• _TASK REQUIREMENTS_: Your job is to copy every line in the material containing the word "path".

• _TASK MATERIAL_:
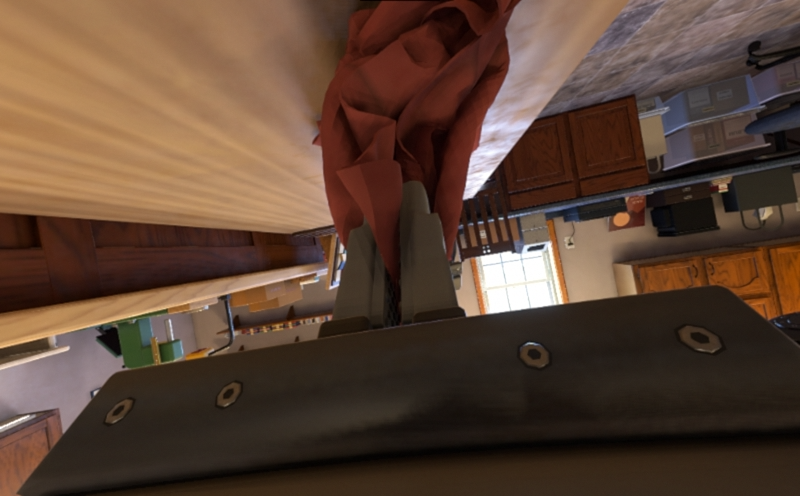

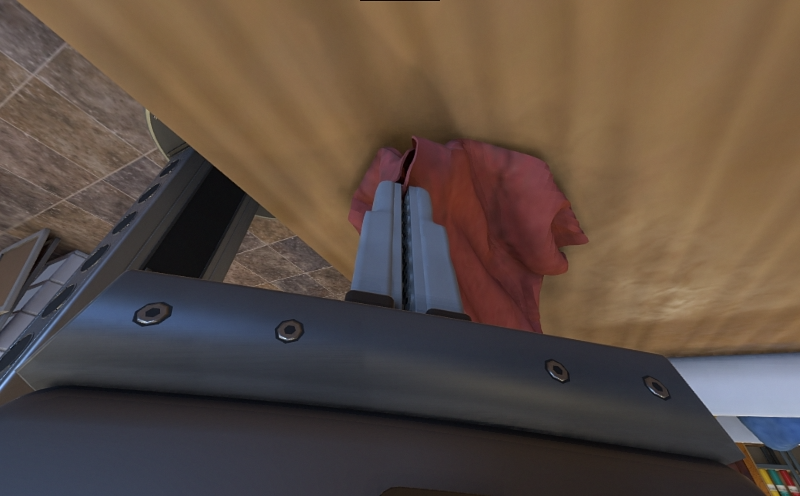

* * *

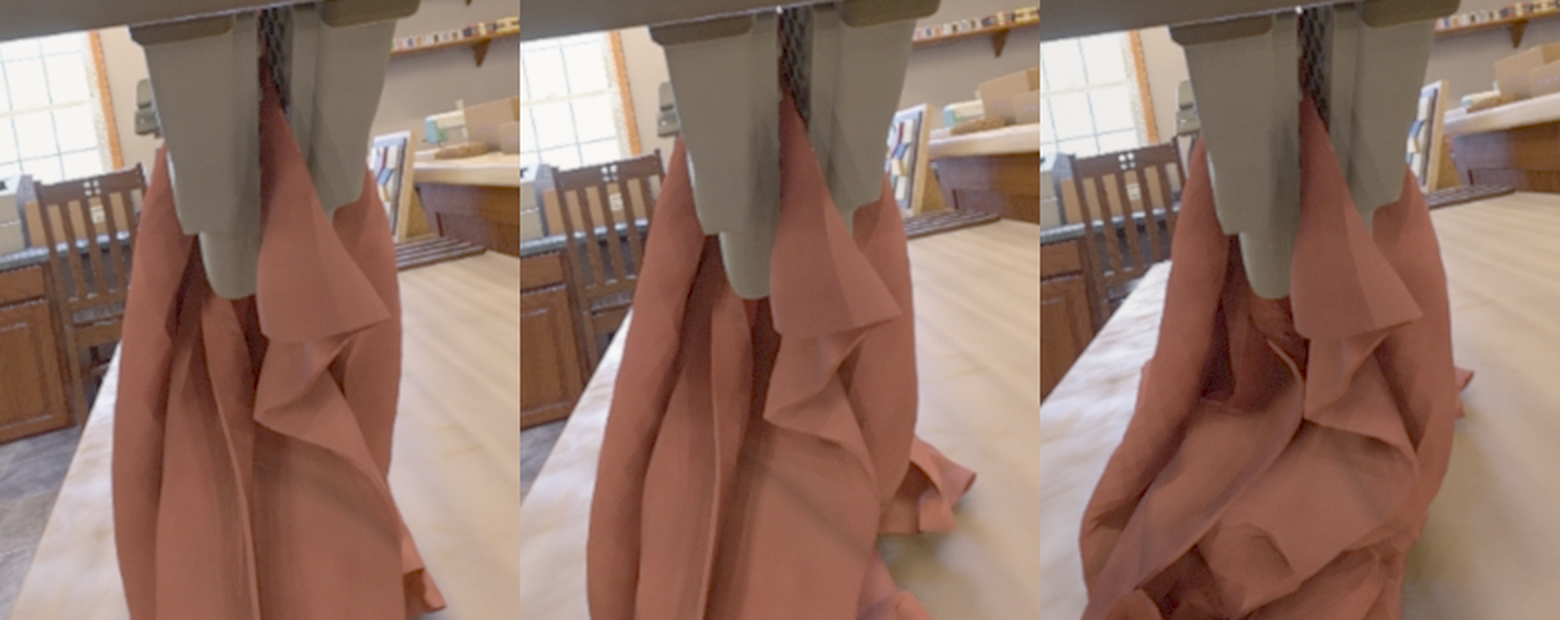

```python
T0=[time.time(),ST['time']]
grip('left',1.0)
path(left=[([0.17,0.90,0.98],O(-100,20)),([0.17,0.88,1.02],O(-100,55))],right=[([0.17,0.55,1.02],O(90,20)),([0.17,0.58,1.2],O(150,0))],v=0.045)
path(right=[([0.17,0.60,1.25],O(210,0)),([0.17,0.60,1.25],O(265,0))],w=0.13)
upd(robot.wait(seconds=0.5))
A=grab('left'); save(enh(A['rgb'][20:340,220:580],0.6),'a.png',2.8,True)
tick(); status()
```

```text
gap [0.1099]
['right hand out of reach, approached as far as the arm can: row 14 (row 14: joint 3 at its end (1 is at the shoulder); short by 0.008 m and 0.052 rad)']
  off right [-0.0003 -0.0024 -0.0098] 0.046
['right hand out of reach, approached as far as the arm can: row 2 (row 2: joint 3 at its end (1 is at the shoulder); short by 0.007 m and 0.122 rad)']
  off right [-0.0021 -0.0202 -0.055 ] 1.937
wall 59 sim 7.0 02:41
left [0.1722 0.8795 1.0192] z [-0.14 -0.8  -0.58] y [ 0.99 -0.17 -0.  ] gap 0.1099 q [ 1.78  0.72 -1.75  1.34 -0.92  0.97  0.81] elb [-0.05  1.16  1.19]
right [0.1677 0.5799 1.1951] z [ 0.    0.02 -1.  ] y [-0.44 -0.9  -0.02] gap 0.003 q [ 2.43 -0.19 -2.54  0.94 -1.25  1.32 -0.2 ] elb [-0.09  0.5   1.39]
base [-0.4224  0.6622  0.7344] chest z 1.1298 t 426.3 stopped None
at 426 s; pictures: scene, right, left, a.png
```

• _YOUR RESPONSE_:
path(left=[([0.17,0.90,0.98],O(-100,20)),([0.17,0.88,1.02],O(-100,55))],right=[([0.17,0.55,1.02],O(90,20)),([0.17,0.58,1.2],O(150,0))],v=0.045)
path(right=[([0.17,0.60,1.25],O(210,0)),([0.17,0.60,1.25],O(265,0))],w=0.13)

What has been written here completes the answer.